If you have begun to keep more food in your house for longer periods, whether you grew it yourself or bought it in bulk from a local grower, you need to find places in your home to store it. Now is the best time to take an inventory of those spots. Are they really the best places? Can you locate any better places? It is helpful to know the conditions of each space during average winter weather and during the extremes. Considering that, a polar vortex now and then is a great time to measure the extremes. Consider it a gift.
Consider Temperature for Food Storage
One winter I realized that the space in a lower cabinet was really cold when I retrieved a bread pan there. The thermometer I put there read 50 degrees. Long story short, I cleaned out that space and found other places for the bread pans and everything else that was in there. That space is now my produce cabinet that you see in the photo. The pull out shelves were an improvement added in the shuffle.
You can post thermometers in the places you are thinking about using. In the photo you can see the inexpensive thermometer I have on the cabinet door. But, sometimes the places you want to know the temperature of are in not-so-convenient places. What I find really useful is the thermometer that can tell me what the temperature is where I am and what the temperature is from a distance. You can find these in both wireless models and ones with the sensor on a wire. A friend of mine once told me he had a thermometer in his utility room with the sensor wire going down through a small hole he drilled in the wall next to the baseboard into the crawl space. It told him the temperature of the crawl space next to his water pipes. I wonder if he installed that after he had a problem with pipes freezing.
Utility Room Pantry
Besides making changes in that cabinet in the kitchen, we turned our utility room into a pantry, utilizing existing vent holes left from a previous furnace in that space to provide ventilation and cooling. There is a cellar under part of our house where I store the home-canned food. Keep your mind open as you check around your house.

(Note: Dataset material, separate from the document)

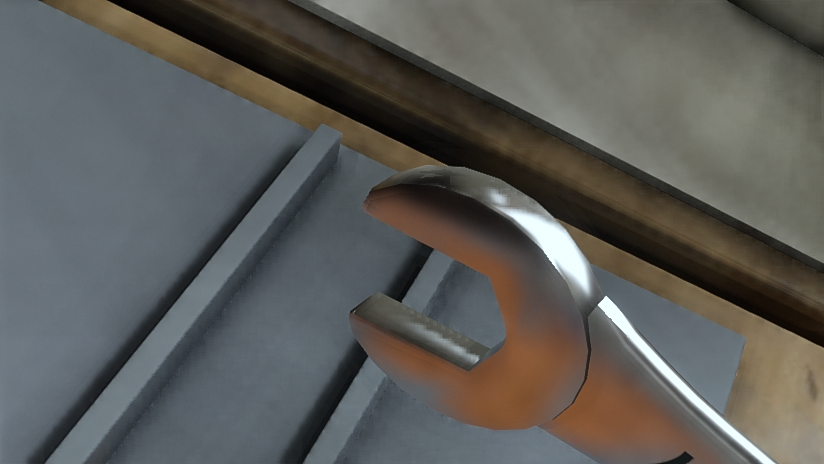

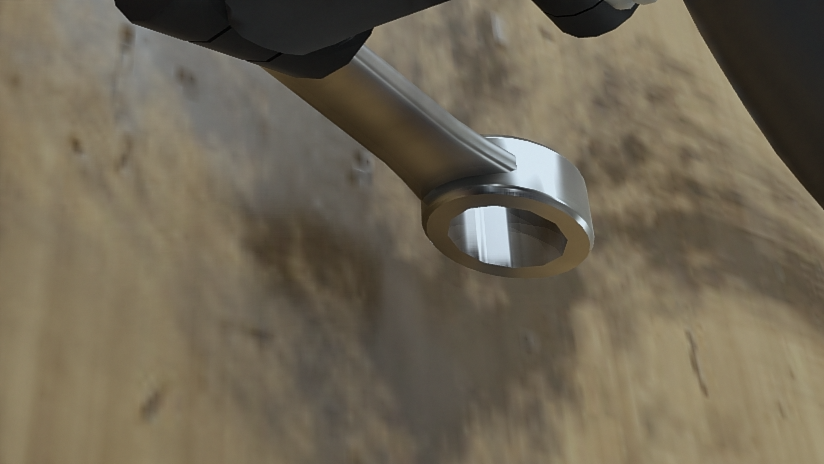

Sweet potatoes and winter squash could be stored in boxes under a bed. A closet in the guest room (if you have a guest room) might be just the place to add shelves for food storage; if it has an outside wall, all the better. You could even vent it to the outside. Learn more about finding places to store the harvest at HomeplaceEarth.
My upcoming book, Grow a Sustainable Diet, has a chapter on food storage and preservation with information on handling your harvest. When I have it available you will be able to order signed copies from me at www.HomeplaceEarth.com. Finding a place for what you grow and for the equipment that goes with it is as important as growing the food. If you have no plan for storage, your harvest will spoil. If your plan is to leave it sit around the house, cluttering your living space until you use it up, it could ruin the harmony in your home. Take time now to really check out your home and rethink your use of each space.